Дома он тотчас же начал писать прошение. Надежда посматривала через его плечо и, читая строчку за строчкой, негромко смеялась.

— Ничего, ничего, — говорил Владимир с возраставшим задором. — Край здесь, Надюша, золотоносный, богатый всяческими залежами, и люди верят в фарт поисковиков. И нам исправник поверит. Вот увидишь.

Запечатав прошение в конверт, он повернулся к жене:

— Есть более существенное затруднение. Разговор там предстоит серьезный, острый, а я в философии не силен. Да, да, не убеждай меня в обратном. Я очень хорошо осознаю свою философскую необразованность. Ну, ладно. Гегель у нас есть, Кант есть. И еще кое-что найдется. Поштудирую. Из неокантианцев мы с тобой выписали путаника Ланге. Авось придет на этих днях. Надо бы еще некоторых…

— Может, у кого-нибудь есть?

И Владимир снова вернулся к конторке.

— Раздобудем!

2

Исправник, действительно, ценил горные поиски.

Чем черт не шутит, вдруг этим поднадзорным пофартит? В счастливый час найдут богатое золото! И возьмут в компаньоны своих дружков-»политиков»! Тогда можно не тревожиться, — никто из них не будет замышлять побег. Золото переворачивает людям душу, привязывает к месту.

И разрешение на поездку он отправил в Шушенское с нарочным. Пусть исследуют Егорьевскую гору в интересном для них «геологическом отношении». Пусть ищут.

Ульяновы стали собираться в путь. Надежда помогала Паше стряпать ватрушки. Владимир положил для друзей в дорожную корзину целую связку книг. Тут была и беллетристика, привезенная осенью из Красноярска, и публицистические новинки, на которые он уже успел написать рецензии, и последние номера журналов, прочтенные ими обоими от корки до корки, и немецкие газеты, недавно присланные Маняшей.

Наняли ямщика. Но накануне отъезда все изменилось.

Перед закатом солнца у ворот остановилась телега.

Дженни лаяла, вскинув лапы на подоконник.
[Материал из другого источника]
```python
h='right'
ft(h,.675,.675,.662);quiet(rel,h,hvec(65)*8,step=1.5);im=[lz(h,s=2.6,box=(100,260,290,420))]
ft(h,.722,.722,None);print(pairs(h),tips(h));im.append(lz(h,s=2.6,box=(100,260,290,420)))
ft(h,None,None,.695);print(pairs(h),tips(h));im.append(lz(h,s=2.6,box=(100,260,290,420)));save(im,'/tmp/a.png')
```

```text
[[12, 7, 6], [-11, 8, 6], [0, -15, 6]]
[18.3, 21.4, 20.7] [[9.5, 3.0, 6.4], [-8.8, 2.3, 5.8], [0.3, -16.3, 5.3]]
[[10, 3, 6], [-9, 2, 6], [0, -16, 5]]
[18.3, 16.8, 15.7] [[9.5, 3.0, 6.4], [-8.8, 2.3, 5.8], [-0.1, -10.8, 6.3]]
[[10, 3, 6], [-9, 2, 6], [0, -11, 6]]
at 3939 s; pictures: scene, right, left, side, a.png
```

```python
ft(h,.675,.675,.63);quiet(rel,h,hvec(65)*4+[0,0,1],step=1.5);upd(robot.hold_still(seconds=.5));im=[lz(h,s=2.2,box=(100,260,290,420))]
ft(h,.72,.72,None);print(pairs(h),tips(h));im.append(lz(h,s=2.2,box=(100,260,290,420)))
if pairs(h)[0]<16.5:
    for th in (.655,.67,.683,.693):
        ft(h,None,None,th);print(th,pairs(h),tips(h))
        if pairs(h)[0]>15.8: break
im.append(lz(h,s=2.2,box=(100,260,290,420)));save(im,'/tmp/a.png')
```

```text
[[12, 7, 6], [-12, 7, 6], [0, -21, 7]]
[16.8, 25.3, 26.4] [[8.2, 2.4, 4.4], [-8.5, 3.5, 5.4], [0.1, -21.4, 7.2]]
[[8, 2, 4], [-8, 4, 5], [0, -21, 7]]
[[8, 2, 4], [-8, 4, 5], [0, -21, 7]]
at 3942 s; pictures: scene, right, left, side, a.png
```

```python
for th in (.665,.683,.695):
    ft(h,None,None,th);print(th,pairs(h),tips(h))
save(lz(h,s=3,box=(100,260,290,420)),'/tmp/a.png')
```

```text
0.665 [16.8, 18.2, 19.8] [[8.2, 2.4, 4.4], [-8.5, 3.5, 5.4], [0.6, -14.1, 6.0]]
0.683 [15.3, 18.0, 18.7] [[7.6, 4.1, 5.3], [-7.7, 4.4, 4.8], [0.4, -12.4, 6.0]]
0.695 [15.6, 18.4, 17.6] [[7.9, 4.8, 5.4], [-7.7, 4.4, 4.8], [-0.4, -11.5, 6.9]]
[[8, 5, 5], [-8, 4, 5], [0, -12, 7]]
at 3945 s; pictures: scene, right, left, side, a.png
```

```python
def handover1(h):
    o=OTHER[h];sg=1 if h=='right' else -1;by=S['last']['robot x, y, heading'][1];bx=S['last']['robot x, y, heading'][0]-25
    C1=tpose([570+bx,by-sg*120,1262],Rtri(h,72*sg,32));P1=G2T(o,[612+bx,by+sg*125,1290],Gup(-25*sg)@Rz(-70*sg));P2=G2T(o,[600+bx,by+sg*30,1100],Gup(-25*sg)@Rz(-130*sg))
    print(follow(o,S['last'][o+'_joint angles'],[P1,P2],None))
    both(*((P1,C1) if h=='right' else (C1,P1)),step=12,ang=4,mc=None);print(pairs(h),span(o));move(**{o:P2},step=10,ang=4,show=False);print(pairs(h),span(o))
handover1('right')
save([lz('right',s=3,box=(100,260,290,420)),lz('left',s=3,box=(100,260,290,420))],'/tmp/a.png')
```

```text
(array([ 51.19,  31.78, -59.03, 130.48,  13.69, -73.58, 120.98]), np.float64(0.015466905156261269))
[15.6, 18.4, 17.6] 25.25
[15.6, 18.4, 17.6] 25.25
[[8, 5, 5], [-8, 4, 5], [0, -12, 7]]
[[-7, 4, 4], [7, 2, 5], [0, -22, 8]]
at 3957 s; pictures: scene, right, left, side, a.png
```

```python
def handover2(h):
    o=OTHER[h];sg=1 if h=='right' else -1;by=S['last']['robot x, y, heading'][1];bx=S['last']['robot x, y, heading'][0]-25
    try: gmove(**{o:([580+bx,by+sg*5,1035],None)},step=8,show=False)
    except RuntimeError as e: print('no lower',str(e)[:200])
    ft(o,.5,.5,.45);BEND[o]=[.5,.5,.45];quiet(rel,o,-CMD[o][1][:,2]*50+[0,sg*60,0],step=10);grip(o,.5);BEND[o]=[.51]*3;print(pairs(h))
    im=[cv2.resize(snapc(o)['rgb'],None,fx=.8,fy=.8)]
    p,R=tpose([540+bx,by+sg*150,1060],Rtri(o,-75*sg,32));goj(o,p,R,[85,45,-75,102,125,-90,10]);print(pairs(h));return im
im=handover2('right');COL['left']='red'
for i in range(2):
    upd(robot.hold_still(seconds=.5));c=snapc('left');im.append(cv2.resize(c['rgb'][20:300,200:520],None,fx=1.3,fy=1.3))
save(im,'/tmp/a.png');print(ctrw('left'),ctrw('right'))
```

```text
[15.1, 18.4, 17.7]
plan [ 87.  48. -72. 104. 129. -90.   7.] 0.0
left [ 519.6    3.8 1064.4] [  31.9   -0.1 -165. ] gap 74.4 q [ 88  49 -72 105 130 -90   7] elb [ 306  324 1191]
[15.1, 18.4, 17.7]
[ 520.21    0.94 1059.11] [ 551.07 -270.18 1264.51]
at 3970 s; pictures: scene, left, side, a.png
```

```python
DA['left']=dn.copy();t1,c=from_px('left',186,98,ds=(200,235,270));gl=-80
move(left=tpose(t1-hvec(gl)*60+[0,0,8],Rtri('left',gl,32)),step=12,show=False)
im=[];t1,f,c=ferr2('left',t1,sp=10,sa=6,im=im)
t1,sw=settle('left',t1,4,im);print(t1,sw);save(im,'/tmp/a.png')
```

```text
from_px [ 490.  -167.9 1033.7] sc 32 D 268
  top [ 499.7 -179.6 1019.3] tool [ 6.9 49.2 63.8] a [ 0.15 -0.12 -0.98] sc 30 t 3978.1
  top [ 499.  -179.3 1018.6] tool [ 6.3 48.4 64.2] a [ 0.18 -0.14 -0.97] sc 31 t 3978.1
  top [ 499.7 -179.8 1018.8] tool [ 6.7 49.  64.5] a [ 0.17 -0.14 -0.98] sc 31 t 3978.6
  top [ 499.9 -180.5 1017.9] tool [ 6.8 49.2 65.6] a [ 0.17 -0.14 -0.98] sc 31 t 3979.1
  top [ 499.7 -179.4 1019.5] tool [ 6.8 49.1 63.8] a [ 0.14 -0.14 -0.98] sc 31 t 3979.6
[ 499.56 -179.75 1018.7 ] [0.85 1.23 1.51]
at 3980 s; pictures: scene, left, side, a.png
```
Отстраняя собаку, Надежда выглянула в открытое окно.

С телеги, непривычно поберегаясь, спрыгнула женщина в длинной юбке и просторной белой кофточке с яркой вышивкой на груди и рукавах. В ее облике было что-то знакомое. Полные щеки, тонкие дуги бровей. Черные волосы из-под старенькой курсистской шляпки ниспадают на виски, закрывают уши.

Кто же она? Вспомнить бы поскорее…

Вслед за женщиной белокурый мужчина с аккуратно подстриженным клинышком бороды, опираясь одной рукой на ее плечо, другой придерживаясь за край телеги, спустил на землю тонкие, как деревянные ходули, непослушные ноги. На нем поверх вышитой украинской рубашки потертая тужурка инженера-технолога. На околыше блеклой фуражки — крест-накрест медные молоточки, а на тулье — темный след от кокарды, снятой, как видно, за ненадобностью. Кусты тальника, что растут на берегу Шушенки, отбрасывают на изможденное лицо приезжего длинные закатные тени, и кожа — серая, как береговая глина. Исхудал человек! Может, вчера из тюрьмы? Тут и самого близкого не сразу узнаешь.

И только после того, как сквозь негустые усы приезжего прорвалась жаркая улыбка, а на щеках женщины от не менее жаркой улыбки обозначились ямочки, Надежда помахала рукой.